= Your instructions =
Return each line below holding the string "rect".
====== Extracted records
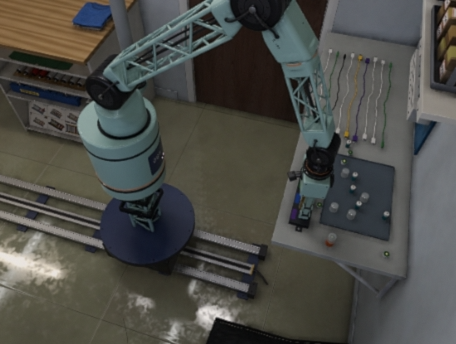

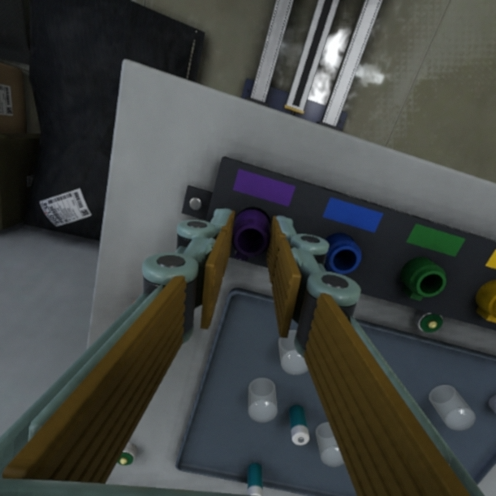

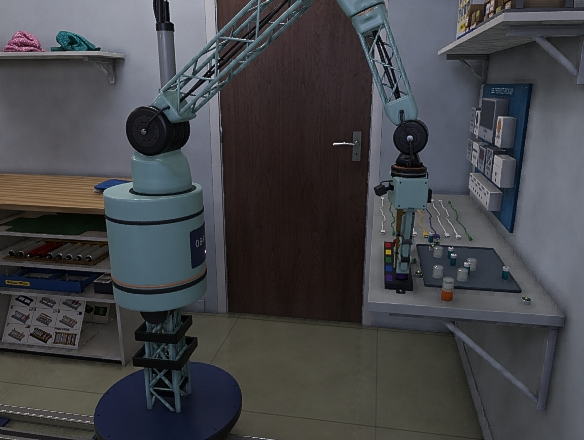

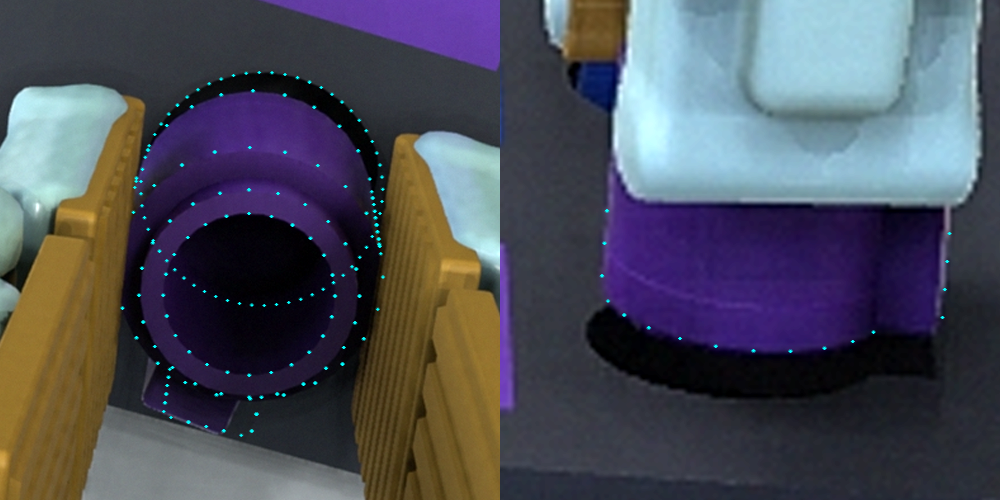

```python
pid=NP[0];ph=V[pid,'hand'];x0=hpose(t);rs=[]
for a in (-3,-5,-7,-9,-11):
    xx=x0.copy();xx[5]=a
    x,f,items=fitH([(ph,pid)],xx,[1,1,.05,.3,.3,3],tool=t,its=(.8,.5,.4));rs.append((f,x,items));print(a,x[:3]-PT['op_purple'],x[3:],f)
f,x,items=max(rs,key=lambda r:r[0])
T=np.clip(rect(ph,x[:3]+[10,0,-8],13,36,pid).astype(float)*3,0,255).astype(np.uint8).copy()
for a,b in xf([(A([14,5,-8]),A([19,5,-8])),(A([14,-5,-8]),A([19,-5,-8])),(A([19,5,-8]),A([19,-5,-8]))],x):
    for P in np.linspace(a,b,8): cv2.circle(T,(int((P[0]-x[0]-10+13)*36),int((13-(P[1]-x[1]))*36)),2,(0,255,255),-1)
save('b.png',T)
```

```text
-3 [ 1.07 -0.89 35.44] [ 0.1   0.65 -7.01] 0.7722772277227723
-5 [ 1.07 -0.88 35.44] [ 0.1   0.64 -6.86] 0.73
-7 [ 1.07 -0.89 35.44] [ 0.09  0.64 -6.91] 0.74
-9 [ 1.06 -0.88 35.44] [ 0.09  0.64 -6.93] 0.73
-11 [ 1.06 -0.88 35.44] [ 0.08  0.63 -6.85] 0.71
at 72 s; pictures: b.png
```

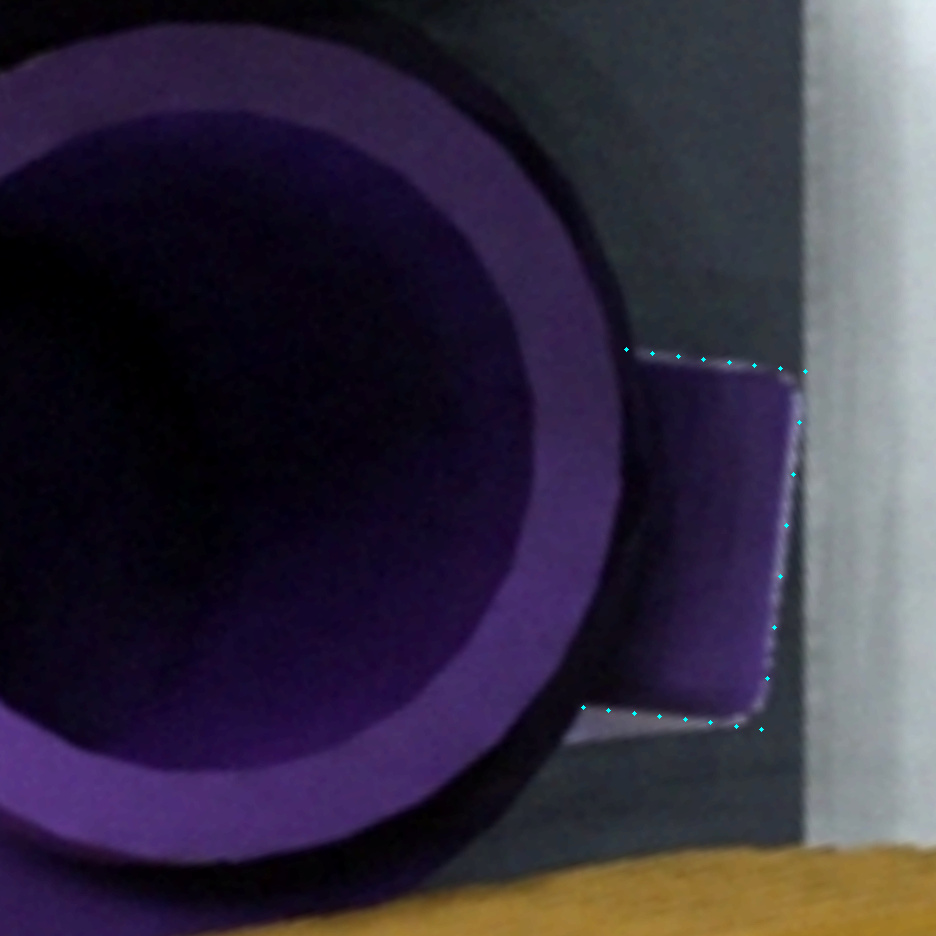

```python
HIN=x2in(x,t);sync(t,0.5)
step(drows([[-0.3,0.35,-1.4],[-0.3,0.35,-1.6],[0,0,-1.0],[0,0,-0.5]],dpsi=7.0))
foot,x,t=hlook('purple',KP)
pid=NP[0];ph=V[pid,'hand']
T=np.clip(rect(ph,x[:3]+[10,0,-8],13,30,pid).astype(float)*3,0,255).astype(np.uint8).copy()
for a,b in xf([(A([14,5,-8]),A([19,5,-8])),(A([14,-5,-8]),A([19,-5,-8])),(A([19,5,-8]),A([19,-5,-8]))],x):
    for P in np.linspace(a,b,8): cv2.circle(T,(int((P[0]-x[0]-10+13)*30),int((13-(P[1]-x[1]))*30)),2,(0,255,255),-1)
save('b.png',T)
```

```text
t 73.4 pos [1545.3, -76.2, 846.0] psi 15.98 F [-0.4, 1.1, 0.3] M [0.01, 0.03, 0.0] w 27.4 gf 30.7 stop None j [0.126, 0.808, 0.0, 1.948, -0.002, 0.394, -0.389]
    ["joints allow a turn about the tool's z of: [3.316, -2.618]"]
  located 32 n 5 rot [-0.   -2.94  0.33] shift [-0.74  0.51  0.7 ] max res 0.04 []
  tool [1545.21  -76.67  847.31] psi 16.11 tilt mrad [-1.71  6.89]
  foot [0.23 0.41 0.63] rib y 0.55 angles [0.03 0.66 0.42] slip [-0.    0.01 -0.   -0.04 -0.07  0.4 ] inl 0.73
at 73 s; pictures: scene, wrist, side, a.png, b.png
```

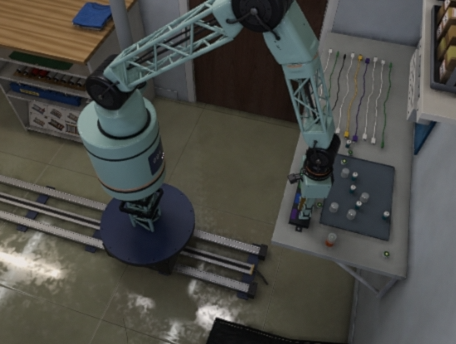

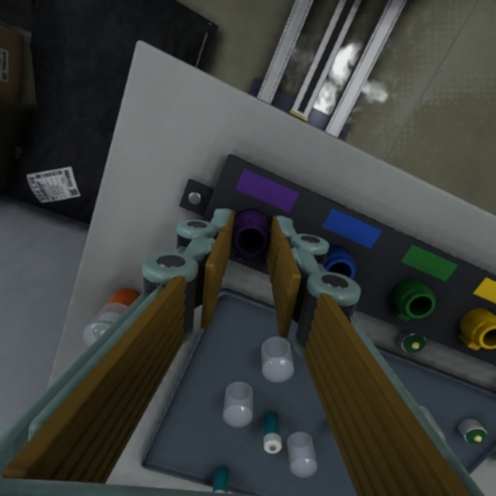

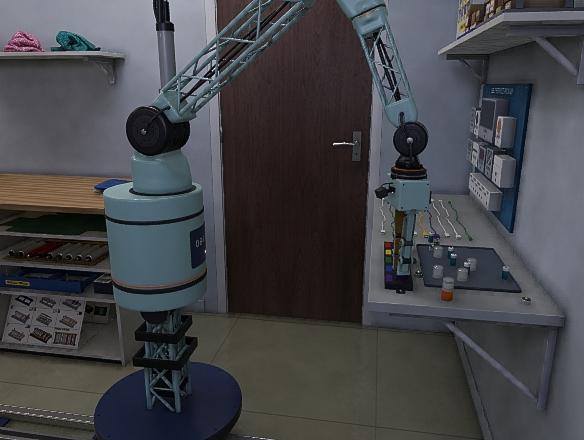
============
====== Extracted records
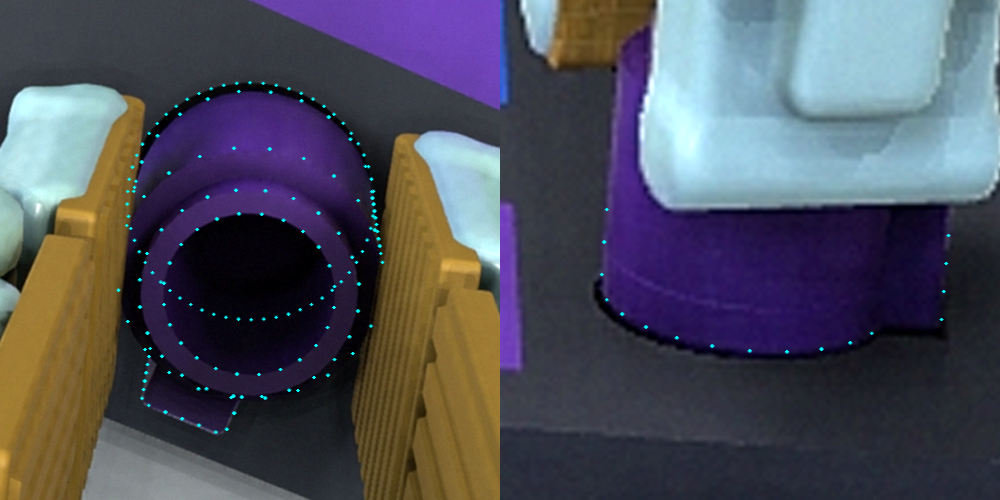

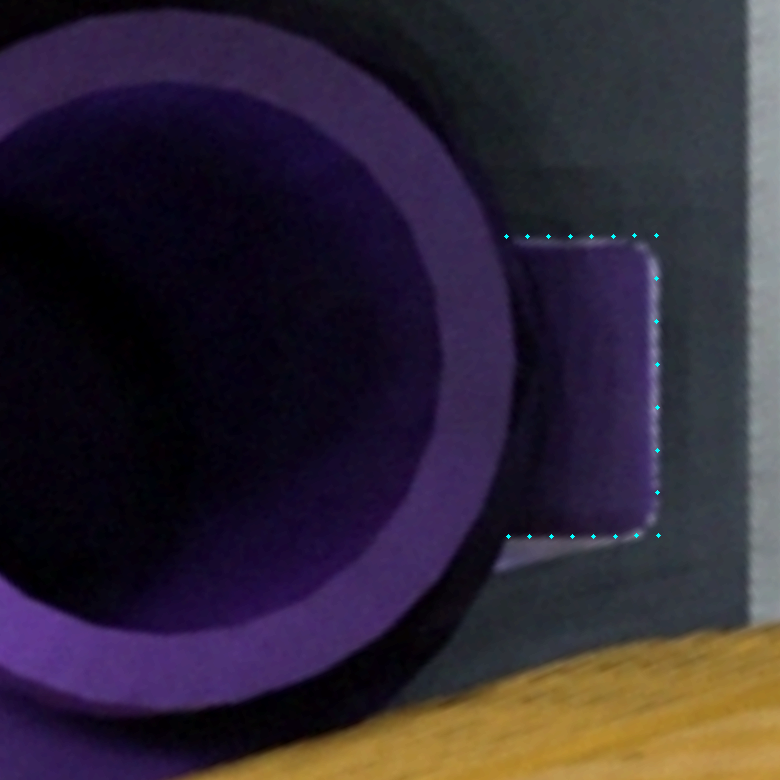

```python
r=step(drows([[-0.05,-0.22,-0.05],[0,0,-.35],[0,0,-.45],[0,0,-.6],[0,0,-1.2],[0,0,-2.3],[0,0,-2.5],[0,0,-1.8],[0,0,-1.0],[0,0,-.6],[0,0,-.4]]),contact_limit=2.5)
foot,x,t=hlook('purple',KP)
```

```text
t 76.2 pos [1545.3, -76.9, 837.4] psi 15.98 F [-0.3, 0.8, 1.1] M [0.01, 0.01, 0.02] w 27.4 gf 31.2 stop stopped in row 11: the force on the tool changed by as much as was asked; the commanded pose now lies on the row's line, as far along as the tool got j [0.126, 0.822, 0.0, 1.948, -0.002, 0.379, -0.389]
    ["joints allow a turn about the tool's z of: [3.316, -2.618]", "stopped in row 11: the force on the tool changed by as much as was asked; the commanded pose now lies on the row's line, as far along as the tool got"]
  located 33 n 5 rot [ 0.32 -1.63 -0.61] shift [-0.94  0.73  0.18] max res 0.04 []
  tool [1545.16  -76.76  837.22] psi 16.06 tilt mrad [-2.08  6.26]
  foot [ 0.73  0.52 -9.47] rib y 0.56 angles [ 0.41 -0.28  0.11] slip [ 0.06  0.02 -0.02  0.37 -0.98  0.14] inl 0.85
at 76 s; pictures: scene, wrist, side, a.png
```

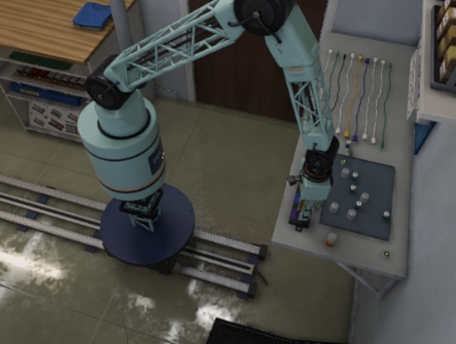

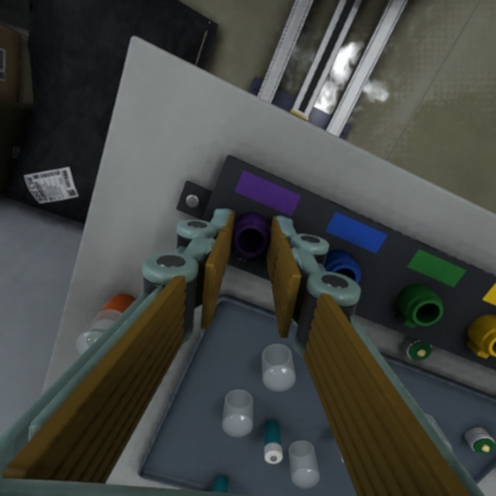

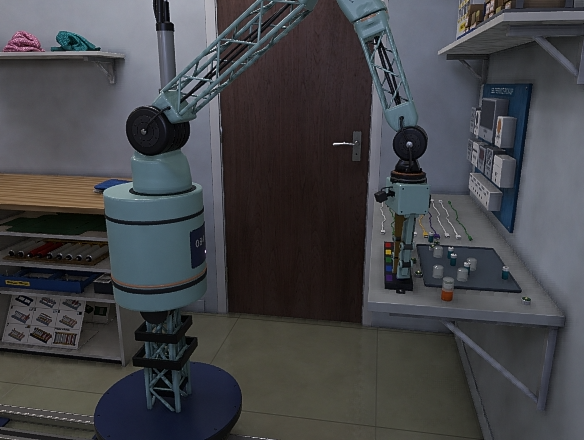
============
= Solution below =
T=np.clip(rect(ph,x[:3]+[10,0,-8],13,36,pid).astype(float)*3,0,255).astype(np.uint8).copy()
T=np.clip(rect(ph,x[:3]+[10,0,-8],13,30,pid).astype(float)*3,0,255).astype(np.uint8).copy()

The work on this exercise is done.